DOVER KENT ARCHIVES

Page Updated:- Wednesday, 10 December, 2025.

LIST PUBLIC HOUSES Paul Skelton

 

Notes of 1855

 

 

Kentish Gazette, 7 August 1855

The new Sale of Beer Bill

The bill brought in to repeal the unpopular Beer Act of last session, the 17th and 18th of Victoria, chap. 79. declares that “the laws now in force against the sale of fermented and distilled liquors on the Lord’s day have been found to be attended with inconvenience to the people,” and the 1st clause absolutely repeals the Beer Act now in force, and lately reported against by the select committee.
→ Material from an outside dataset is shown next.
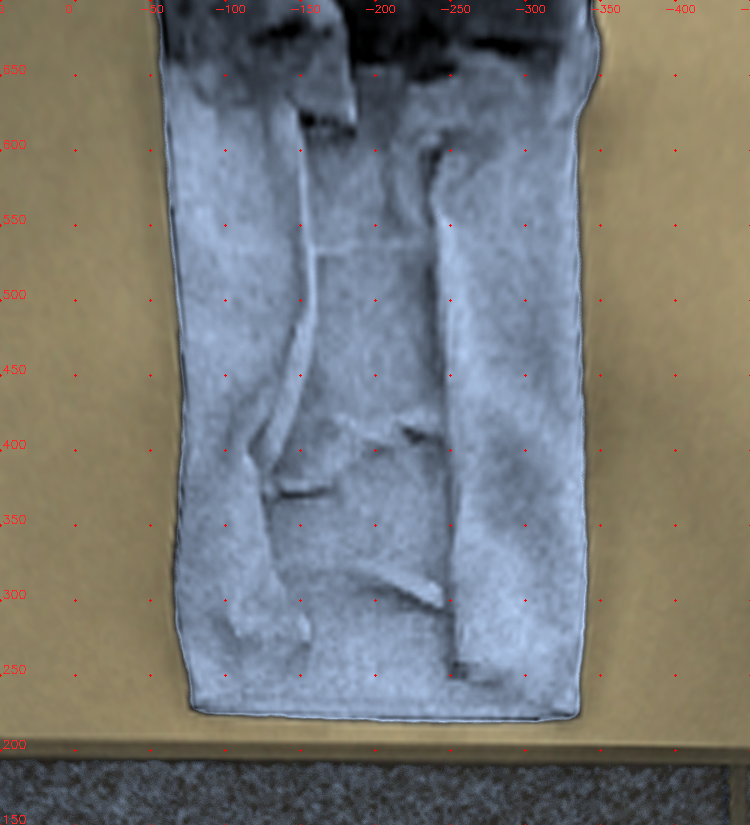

Clause 2 prohibits licensed victuallers from selling wine, beer, or spirits, or any fermented or distilled liquors, between the hours of three and five p.m., or after eleven p.m., on Sunday, Christmas day, or Good Friday, or before four a.m., of the following day. Clause 3 prohibits the opening of “places of public resort” for the sale of liquor between the hours or after or before the hours already mentioned. The public will thus gain two and a half hours on Sundays, as the act about to be repealed closes public-houses from half past two till six p.m., and after ten p.m. Power is given to constables to enter public-houses, &c, at any time. The penalty tor selling liquors within the prohibited intervals is £5 for every separate sale. An appeal will lie to the quarter sessions. From the second report of the select committee on the Beer act of 1854, it appears that, when the adoption of the report was moved, Sir J. Pilkington, the member for Droitwich, moved an amendment, that “The committee had not yet received sufficient evidence as to the effect produced by the act of 1854 to justify a report to the house in the present session,” but Sir John was left in a minority of one, there being eleven votes against his amendment. The report was thereupon agreed to, and the bill whereof we have just given an abstract, is founded on its recommendations.